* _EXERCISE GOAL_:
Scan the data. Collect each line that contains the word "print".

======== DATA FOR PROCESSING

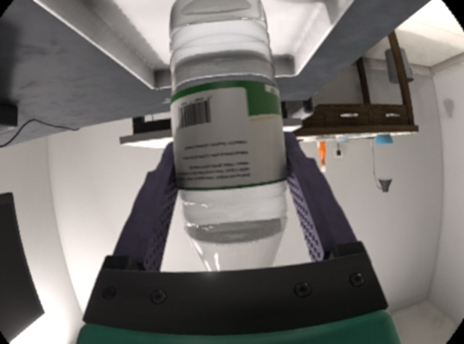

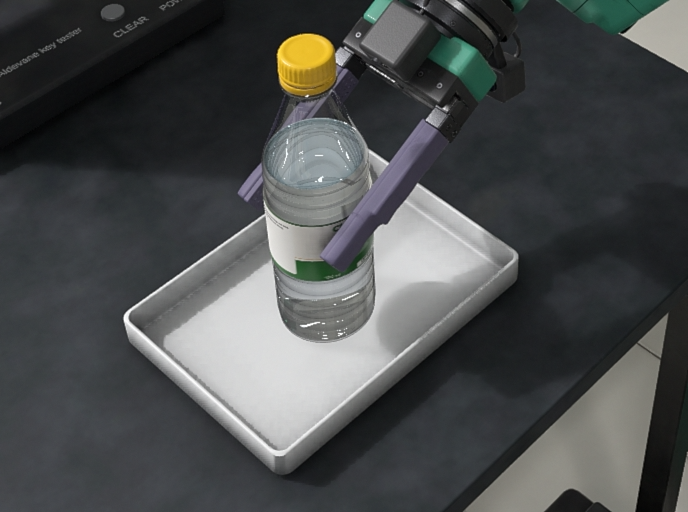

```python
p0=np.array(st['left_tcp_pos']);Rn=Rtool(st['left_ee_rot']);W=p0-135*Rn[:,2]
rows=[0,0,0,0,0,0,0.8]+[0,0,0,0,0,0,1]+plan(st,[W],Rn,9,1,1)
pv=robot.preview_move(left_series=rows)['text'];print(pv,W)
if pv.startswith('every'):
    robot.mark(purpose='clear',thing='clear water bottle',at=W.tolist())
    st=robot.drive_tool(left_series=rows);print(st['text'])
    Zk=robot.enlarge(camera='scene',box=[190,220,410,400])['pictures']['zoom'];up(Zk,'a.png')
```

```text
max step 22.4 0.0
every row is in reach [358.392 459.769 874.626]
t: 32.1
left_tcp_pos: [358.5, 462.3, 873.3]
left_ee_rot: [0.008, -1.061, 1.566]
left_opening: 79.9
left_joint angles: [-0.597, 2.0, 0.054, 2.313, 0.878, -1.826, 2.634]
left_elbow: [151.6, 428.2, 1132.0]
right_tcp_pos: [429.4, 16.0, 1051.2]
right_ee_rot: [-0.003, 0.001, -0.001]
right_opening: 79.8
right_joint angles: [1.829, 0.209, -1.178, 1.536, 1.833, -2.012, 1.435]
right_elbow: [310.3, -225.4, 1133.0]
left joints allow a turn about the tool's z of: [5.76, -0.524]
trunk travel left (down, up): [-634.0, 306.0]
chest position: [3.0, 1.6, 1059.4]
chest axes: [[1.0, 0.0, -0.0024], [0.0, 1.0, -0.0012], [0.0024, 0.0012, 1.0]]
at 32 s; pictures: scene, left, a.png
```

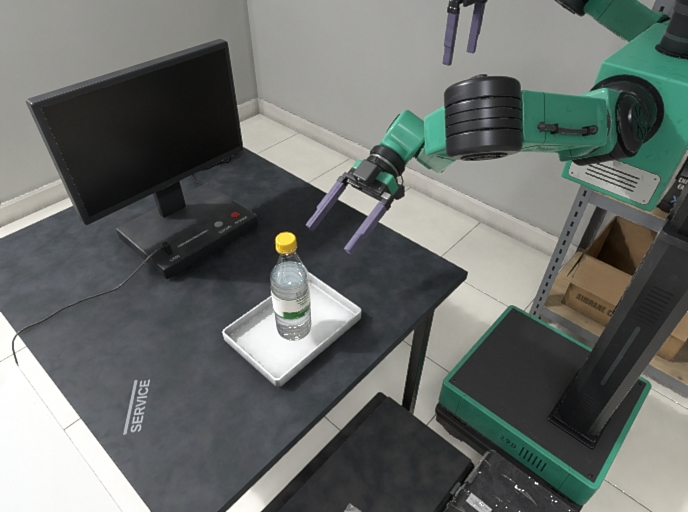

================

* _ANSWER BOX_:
pv=robot.preview_move(left_series=rows)['text'];print(pv,W)
    st=robot.drive_tool(left_series=rows);print(st['text'])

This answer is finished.